Evaluation the effect of salinity stress on the protein and micronutrient elements content of quinoa seeds

Introduction: Quinoa (Chenopodium quinoa Willd) belongs to the Amaranth family and is native to the Andes. In recent decades, the cultivation of this plant has extended. One of the reasons for paying attention to this plant is its ability to adapt to harsh climatic conditions. It has a higher protein content than wheat, barley, corn and rice. On the other hand, plant seeds supply all the essential amino acids (including lysine, methionine and cysteine) needed by humans. The aim of this experiment was to investigate the effect of salinity stress on the amount of micronutrients and protein percentage in quinoa seeds.
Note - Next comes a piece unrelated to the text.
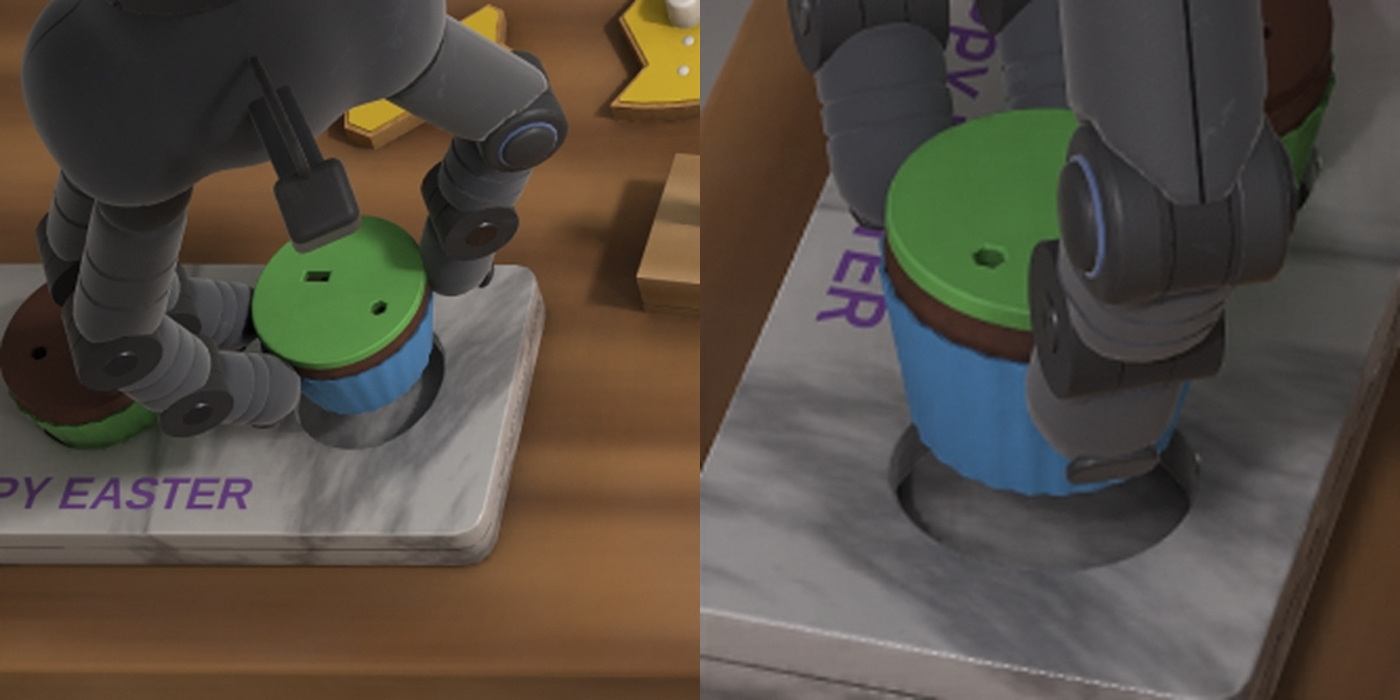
Material and Methods: An experiment was planted as a split plot in a randomized complete block design with three replications on August 7, 2017. Experimental treatments included three superior genotypes (Sadough, Titicaca and NSRCQB). Genotype in sub-plot and irrigation water salinity at 3 levels of 2, 10 and 17 dS/m were located in the main plot. Finally, grain yield, saponin content (foam height), grain size and amount of micronutrients in grain and grain protein percentage were measured after saponification.
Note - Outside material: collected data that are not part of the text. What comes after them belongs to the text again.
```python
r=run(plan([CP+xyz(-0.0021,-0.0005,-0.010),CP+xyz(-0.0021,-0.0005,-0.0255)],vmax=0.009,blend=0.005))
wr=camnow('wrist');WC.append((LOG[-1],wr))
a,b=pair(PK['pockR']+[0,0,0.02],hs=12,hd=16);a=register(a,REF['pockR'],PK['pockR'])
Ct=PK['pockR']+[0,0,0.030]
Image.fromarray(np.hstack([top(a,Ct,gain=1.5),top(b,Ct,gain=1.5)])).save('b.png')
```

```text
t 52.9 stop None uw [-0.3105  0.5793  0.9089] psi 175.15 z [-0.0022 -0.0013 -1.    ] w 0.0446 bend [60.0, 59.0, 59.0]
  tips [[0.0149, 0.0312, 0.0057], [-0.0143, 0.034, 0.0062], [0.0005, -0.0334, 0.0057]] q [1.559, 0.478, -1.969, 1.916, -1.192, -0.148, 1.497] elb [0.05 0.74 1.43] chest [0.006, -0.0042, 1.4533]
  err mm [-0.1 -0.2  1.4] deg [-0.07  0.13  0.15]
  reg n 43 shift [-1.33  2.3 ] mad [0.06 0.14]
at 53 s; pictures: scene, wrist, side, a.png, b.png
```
Results: The effect of salinity stress on 1000-grain weight, grain yield, grain size (1.7-2, 1.4-1.7 mm), foam height, iron, zinc, calcium content and protein yield were significant. Sadough cultivar had the highest 1000-seed weight and grain yield. Sadough and Titicaca cultivar had the highest percentage of large seeds and small seeds, respectively. With increasing salinity, seed yield of Titicaca cultivar decreased by 13% per unit increasing irrigation water salinity, while in Sadough and NSRCQB genotypes, there was no significant difference with non-saline level. With increasing salinity, the lowest foam height was related to NSRCQB genotype. The interaction effect of salinity stress and genotype on grain yield, foam height, percentage of iron, zinc, calcium, protein and protein yield was significant. With increasing salinity, iron content in Titicaca cultivar, zinc content in all three genotypes, nitrogen in Sadough and NSRCQB, calcium in Titicaca, protein percentage in Sadough and NSRCQB increased significantly compared to non-saline conditions. With increasing salinity, the highest increase slope among micronutrients was related to grain. Protein yield in Sadough and NSRCQB cultivars was not affected by salinity increase, while in Titicaca cultivar decreased by 13% per unit of irrigation water salinity.
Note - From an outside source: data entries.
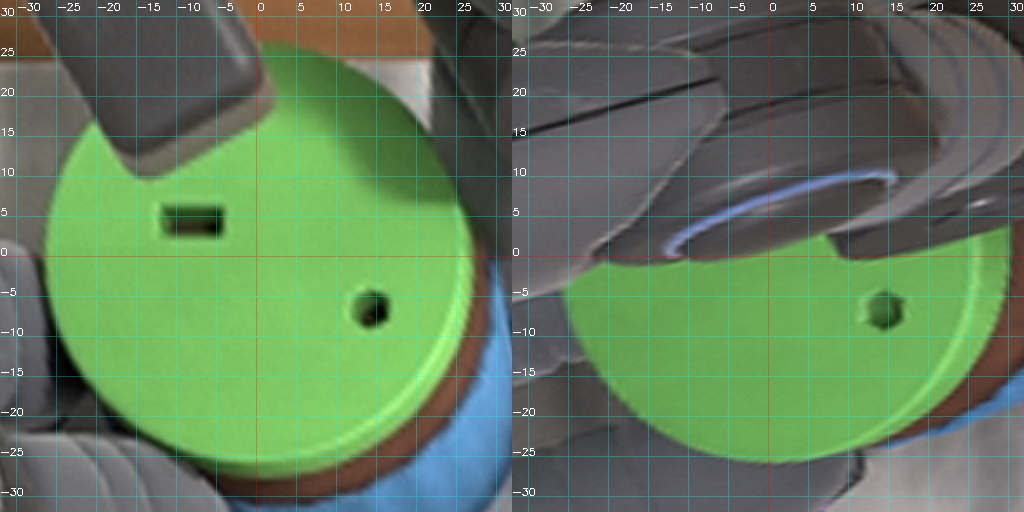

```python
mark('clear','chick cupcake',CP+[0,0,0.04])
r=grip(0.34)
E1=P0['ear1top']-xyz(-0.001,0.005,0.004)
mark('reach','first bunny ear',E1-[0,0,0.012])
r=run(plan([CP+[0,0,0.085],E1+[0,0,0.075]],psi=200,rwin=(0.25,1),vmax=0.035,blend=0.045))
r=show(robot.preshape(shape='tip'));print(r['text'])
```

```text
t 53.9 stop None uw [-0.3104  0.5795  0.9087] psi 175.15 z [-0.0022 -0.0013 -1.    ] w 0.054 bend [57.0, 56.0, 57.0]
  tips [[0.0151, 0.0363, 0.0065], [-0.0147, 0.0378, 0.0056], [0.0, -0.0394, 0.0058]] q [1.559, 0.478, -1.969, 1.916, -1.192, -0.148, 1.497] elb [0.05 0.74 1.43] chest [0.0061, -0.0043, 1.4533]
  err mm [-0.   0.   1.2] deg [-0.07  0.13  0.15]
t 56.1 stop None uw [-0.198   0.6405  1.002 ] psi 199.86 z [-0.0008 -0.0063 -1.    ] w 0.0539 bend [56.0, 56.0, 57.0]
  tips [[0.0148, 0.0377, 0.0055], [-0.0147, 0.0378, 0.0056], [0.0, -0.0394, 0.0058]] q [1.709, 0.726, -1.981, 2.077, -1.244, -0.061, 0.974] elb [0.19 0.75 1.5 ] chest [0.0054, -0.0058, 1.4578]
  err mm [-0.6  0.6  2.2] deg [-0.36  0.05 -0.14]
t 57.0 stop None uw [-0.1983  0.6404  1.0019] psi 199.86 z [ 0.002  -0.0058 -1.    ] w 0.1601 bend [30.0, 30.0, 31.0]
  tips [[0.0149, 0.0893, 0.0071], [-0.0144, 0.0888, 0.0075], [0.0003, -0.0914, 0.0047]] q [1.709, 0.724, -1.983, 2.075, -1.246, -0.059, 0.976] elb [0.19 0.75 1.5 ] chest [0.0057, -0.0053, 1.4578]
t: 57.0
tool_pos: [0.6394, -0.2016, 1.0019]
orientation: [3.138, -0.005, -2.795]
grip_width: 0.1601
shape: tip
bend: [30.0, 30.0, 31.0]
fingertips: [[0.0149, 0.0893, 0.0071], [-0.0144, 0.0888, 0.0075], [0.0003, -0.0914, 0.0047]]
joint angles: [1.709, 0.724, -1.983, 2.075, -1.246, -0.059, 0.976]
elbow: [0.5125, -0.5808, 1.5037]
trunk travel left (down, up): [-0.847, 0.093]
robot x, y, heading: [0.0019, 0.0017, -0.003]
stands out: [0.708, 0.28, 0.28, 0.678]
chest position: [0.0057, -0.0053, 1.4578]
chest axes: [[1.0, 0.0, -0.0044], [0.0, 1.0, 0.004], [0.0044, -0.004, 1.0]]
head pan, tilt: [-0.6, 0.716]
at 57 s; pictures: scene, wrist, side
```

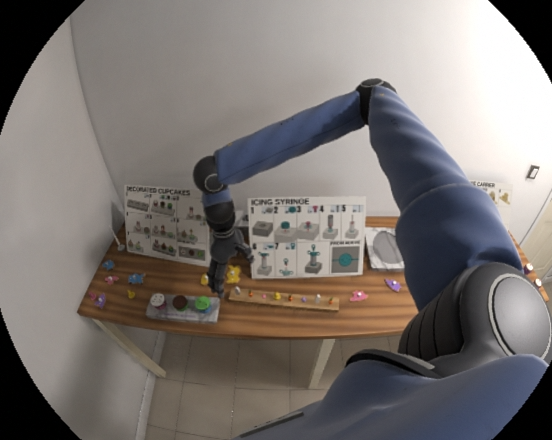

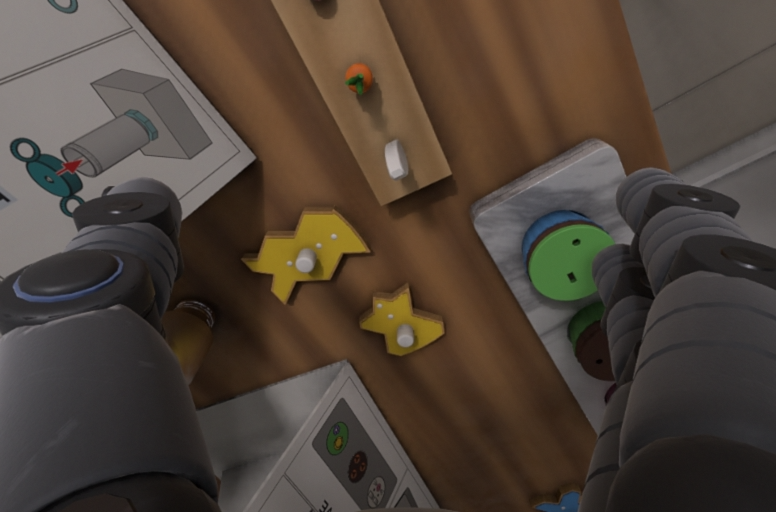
Conclusion: With increasing salinity up to 10 dS/m, the seed yield of three quinoa genotypes was not affected and this plant is recommended for exploitation of saline water resources. Sadough cultivar was the best among the three genotypes. The percentage of micronutrients iron, calcium, zinc and grain protein increased under saline conditions and despite the decrease in grain yield, the protein yield per square meter was not affected. The rate of increase in micronutrients and decrease in yield with increasing salinity of irrigation water is affected by genotype. Since the quantity and quality of quinoa seeds are not affected by water salinity, it can be effective in improving food security in marginal areas.